彼女たちもまた、竺董の目に留まるようにと麗しい化粧を施し、一等気に入りの簪を挿していた。皆、若く美しい。しかしどんな娘を見ても、竺董の心は晴れそうになかった。
「いやはや竺董殿下、おめでとうございます」
「羅針公……ありがとうございます」
娘たちの合間を縫ってやってきたのは、父王の弟だ。学者肌の彼は羅針盤の研究をしており、その功績により羅針公と渾名されていた。
「殿下も二十一とは、本当にご立派になられた」
「もったいないお言葉です」
羅針公は王宮内の片隅に己の宮を設け、日がな研究をして暮らしているらしい。それもあって、普段からあまり顔を合わせることはなかった。
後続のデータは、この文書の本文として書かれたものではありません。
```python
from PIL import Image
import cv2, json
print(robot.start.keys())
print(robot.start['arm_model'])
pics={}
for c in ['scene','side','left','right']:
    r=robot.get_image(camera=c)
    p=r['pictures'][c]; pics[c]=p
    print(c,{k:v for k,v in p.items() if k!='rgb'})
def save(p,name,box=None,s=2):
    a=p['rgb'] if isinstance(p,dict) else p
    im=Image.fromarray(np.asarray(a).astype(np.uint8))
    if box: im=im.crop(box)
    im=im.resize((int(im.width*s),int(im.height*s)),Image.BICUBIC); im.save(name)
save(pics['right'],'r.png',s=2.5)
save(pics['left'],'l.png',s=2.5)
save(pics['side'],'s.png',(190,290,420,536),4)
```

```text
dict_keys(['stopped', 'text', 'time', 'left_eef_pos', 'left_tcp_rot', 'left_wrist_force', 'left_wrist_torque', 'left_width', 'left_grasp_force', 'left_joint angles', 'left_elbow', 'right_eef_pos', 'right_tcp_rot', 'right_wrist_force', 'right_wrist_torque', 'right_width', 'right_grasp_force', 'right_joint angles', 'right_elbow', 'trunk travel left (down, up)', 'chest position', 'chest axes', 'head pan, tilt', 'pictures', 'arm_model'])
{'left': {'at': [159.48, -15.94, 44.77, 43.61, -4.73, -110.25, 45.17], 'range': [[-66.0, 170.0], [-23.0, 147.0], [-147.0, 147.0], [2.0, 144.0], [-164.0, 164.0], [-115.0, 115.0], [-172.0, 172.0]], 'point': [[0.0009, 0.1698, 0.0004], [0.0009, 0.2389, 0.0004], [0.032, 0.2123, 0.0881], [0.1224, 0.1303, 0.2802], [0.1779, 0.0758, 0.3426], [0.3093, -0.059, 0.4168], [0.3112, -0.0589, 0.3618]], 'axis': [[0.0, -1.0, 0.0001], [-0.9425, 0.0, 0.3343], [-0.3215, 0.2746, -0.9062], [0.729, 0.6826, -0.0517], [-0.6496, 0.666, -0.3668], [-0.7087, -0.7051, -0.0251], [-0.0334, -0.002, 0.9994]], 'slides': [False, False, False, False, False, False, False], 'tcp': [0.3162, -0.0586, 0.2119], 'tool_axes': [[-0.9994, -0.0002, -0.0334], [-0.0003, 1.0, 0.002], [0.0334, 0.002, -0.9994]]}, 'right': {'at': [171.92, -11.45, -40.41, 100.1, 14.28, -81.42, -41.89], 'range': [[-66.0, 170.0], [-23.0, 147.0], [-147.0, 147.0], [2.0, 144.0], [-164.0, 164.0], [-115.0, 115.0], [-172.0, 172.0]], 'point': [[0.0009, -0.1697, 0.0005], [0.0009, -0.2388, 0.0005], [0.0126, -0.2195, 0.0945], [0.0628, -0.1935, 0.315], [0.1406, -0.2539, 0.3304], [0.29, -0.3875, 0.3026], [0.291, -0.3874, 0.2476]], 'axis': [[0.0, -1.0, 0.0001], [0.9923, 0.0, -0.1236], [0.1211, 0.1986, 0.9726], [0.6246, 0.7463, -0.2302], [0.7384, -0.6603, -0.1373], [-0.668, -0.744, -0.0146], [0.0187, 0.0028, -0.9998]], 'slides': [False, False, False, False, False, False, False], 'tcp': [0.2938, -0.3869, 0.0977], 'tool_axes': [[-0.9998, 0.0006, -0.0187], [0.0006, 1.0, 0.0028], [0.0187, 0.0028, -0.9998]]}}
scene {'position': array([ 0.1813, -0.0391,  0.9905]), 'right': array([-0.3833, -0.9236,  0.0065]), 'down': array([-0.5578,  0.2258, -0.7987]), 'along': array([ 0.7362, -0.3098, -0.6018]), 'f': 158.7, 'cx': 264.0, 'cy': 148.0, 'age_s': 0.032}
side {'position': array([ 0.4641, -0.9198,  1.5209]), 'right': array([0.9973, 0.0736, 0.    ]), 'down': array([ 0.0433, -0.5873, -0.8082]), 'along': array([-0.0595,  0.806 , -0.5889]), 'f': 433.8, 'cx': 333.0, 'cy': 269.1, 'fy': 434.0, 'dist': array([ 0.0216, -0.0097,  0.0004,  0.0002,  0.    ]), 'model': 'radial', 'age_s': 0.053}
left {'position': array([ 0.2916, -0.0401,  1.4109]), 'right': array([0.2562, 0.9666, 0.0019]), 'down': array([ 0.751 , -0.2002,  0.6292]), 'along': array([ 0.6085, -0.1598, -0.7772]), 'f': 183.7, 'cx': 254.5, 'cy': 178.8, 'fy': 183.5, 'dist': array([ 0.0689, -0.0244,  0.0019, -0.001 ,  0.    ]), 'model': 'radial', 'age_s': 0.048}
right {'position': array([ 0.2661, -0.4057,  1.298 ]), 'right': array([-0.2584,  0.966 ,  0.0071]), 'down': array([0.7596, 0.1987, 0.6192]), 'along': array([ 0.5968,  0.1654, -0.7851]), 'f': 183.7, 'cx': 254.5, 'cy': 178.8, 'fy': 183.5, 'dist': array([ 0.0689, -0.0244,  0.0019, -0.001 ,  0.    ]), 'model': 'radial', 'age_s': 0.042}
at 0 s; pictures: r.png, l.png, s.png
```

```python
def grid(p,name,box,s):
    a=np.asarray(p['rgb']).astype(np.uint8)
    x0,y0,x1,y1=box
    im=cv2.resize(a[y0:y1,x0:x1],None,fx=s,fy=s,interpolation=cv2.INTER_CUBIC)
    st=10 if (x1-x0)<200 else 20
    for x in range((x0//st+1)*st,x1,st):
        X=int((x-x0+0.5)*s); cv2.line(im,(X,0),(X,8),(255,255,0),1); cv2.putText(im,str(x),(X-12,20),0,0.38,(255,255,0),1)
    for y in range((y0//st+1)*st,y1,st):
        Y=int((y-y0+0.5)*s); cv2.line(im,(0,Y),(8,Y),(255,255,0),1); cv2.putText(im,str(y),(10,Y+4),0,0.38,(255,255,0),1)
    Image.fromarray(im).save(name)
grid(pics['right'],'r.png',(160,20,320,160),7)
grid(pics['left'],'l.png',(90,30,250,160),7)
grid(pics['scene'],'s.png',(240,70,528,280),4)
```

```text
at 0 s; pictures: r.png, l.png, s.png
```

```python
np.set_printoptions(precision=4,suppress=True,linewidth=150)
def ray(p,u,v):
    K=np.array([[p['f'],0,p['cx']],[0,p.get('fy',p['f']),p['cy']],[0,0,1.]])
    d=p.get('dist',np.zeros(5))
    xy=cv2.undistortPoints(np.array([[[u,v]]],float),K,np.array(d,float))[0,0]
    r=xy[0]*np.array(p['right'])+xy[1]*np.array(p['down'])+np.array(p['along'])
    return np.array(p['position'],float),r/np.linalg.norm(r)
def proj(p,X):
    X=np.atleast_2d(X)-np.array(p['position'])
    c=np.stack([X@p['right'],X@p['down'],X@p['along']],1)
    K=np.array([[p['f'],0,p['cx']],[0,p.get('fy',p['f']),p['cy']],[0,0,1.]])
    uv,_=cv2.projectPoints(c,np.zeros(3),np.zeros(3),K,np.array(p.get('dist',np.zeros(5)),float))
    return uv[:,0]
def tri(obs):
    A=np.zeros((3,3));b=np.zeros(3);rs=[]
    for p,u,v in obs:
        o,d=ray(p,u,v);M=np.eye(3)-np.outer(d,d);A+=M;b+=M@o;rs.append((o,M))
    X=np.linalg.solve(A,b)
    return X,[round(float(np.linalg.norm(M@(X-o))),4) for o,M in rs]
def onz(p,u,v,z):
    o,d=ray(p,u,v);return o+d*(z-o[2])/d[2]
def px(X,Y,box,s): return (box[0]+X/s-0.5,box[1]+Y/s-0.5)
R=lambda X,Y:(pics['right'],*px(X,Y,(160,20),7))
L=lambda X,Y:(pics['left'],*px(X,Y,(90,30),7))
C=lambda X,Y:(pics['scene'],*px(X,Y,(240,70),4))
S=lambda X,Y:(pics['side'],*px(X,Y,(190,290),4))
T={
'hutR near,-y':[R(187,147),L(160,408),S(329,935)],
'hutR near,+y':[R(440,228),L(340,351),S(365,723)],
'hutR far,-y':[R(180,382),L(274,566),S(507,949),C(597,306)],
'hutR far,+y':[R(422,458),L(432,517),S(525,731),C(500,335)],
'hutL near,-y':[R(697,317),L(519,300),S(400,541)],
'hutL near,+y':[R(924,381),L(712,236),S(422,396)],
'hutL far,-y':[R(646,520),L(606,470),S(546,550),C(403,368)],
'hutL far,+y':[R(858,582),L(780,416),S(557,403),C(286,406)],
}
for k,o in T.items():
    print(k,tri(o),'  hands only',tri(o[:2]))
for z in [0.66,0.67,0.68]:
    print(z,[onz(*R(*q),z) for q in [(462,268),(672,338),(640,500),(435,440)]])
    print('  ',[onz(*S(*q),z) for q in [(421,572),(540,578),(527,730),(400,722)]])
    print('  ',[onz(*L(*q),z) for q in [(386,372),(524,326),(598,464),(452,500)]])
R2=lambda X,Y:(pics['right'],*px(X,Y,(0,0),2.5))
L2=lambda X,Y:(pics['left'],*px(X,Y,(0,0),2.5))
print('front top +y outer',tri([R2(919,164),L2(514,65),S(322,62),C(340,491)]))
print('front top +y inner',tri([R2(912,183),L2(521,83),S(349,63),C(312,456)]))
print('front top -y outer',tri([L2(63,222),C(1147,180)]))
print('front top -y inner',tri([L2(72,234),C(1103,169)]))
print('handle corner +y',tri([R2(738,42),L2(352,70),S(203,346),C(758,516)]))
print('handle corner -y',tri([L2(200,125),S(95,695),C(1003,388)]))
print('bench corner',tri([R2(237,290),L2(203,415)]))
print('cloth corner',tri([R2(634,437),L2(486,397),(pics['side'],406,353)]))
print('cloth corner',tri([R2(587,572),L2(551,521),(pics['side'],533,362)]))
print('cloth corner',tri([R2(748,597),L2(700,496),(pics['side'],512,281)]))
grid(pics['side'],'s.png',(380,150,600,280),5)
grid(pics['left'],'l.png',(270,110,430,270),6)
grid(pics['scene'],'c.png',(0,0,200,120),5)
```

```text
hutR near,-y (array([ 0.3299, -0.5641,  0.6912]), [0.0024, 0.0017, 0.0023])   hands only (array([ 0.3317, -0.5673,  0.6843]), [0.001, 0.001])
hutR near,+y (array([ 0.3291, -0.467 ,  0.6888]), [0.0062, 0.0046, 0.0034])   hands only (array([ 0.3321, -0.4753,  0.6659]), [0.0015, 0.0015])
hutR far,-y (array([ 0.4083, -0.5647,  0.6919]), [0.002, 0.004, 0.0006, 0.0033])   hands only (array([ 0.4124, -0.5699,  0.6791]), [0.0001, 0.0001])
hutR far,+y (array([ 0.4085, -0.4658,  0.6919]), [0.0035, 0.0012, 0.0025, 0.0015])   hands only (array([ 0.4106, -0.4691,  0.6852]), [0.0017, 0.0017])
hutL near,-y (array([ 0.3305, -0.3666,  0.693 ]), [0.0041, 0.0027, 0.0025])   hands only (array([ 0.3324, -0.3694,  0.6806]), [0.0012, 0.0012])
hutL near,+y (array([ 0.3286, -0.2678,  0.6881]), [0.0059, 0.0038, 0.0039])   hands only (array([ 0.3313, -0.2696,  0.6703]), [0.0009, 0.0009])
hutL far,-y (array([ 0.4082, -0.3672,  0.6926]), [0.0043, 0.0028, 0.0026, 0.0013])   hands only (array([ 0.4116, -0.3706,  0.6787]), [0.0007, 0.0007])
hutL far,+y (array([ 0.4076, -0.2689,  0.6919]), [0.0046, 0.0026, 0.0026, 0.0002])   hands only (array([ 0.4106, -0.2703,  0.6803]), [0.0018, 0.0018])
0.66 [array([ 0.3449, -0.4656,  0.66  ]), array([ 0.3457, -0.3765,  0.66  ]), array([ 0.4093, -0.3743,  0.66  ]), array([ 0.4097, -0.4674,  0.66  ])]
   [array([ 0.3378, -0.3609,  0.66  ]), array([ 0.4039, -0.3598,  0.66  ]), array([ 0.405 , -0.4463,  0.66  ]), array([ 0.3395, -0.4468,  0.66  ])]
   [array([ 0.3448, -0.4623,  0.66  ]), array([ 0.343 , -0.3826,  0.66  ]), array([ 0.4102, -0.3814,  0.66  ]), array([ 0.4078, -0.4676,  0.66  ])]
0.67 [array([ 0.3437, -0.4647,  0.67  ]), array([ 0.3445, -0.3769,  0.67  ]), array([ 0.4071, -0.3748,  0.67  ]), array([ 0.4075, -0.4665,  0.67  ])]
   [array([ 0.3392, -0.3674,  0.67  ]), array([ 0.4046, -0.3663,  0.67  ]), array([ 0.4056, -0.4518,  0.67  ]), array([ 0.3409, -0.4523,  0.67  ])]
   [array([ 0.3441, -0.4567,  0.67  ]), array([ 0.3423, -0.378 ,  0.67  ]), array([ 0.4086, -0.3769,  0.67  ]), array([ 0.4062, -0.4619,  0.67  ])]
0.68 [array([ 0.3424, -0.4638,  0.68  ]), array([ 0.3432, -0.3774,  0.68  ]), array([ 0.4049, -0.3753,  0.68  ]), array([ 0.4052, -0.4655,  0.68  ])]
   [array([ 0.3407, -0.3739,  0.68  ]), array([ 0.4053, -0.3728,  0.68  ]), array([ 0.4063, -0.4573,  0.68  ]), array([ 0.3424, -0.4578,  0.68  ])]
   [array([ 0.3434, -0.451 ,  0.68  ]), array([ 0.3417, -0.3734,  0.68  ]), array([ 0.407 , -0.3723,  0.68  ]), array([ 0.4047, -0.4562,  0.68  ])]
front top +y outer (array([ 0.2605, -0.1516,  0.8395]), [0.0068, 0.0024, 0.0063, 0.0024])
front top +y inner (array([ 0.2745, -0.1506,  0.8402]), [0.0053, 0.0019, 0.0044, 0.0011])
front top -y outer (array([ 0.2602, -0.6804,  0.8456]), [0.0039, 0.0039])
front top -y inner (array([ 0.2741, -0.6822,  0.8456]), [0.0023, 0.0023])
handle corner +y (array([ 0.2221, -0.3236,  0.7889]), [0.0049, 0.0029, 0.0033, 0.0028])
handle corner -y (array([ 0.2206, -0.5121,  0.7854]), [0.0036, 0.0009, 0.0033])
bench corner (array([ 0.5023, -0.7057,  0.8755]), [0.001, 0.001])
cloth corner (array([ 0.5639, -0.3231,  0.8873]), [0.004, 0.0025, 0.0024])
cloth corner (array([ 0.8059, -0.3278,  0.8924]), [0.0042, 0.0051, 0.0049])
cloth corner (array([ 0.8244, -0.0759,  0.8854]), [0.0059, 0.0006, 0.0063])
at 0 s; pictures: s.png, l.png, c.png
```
「我が兄に殿下のような聡明な跡継ぎがいること、弟ながら羨ましく思います」
「……本当に、そう思われますか?」
笑みを浮かべる叔父をじっと見上げて、竺董は問うた。一瞬、彼はひるんだように目を細める。
「おや、珍しい。殿下がそのような……ええ、言葉通り、偽りはございません」
「そうですか。……叔父上も、どうか宴を楽しまれますよう」
竺董の言葉を受けると、羅針公は恭しく頭を下げ、自席へと向かっていく。
夕の風が夜の空気を孕み、竺董の頬を撫でた。